- Born: 19 June 1933 Aktyubinsk, Kazakh ASSR, Soviet Union
- Died: 30 June 1971 (aged 38) Outer Space
- Resting place: Kremlin Wall Necropolis
- Occupation: Engineer
- Awards: Hero of the Soviet Union
- Space career

Cosmonaut
- Time in space: 23d 18h 21m
- Selection: 1968 USSR Civilian Specialist Group 3
- Missions: Soyuz 11

= Viktor Patsayev =

Soviet cosmonaut (1933–1971)

Viktor Ivanovich Patsayev (Виктор Иванович Пацаев; 19 June 1933 – 30 June 1971) was a Soviet cosmonaut who flew on the Soyuz 11 mission and was part of the third space crew to die during a space flight. On board the space station Salyut 1 he operated the Orion 1 Space Observatory (see Orion 1 and Orion 2 Space Observatories); he became the first man to operate a telescope outside the Earth's atmosphere.

After a normal re-entry, the capsule was opened and the crew was found dead. It was discovered that a valve had opened just prior to leaving orbit that had allowed the capsule's atmosphere to vent away into space, suffocating the crew.
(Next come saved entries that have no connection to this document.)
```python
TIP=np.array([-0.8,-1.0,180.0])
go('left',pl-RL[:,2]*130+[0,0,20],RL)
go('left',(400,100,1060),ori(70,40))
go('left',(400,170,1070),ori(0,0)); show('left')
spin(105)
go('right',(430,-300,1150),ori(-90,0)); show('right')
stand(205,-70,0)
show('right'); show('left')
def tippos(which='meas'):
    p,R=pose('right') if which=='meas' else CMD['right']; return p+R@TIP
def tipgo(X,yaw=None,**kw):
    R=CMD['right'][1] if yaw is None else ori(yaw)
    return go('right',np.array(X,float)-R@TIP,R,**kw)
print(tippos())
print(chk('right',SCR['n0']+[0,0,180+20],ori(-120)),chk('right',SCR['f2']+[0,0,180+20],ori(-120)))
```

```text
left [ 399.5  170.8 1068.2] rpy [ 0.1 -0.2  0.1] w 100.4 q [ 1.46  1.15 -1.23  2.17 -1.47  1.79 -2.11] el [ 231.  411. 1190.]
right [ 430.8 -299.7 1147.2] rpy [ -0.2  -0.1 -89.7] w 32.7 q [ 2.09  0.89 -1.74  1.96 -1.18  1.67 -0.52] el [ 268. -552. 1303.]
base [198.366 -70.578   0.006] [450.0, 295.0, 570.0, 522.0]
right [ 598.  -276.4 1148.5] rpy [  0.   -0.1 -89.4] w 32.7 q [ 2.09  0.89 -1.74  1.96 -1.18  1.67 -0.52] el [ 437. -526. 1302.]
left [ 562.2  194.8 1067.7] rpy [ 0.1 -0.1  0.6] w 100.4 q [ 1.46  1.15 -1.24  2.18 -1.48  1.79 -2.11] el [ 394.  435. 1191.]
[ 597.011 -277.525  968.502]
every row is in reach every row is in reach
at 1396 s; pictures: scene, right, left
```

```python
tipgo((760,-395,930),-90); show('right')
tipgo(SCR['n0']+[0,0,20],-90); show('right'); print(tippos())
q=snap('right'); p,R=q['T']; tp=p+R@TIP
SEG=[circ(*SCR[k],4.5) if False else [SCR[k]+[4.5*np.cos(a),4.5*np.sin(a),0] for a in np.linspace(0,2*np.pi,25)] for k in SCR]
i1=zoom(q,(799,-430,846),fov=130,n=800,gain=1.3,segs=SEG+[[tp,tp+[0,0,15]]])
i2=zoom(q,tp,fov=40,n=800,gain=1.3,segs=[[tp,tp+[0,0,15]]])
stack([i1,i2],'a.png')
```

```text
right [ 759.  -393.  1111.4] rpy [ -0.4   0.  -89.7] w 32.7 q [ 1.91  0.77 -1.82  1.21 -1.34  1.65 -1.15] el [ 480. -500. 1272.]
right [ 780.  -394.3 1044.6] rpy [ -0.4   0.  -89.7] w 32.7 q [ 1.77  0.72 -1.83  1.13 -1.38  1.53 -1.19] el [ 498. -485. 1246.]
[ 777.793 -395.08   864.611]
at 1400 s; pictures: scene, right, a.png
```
One of Patsayev's hands was found to be bruised, and he may have been trying to shut the valve manually at the time he lost consciousness.

Patsayev's ashes were interred in the Kremlin Wall on Red Square in Moscow. He was posthumously awarded the title of Hero of the Soviet Union, the Order of Lenin and the title of Pilot-Cosmonaut of the USSR. The lunar crater Patsaev and the minor planet 1791 Patsayev are named for him. A plaque accompanying the Fallen Astronaut, a sculpture by Paul Van Hoeydonck placed on the Moon by David Scott during the 1971 Apollo 15 mission, lists Patsayev's name.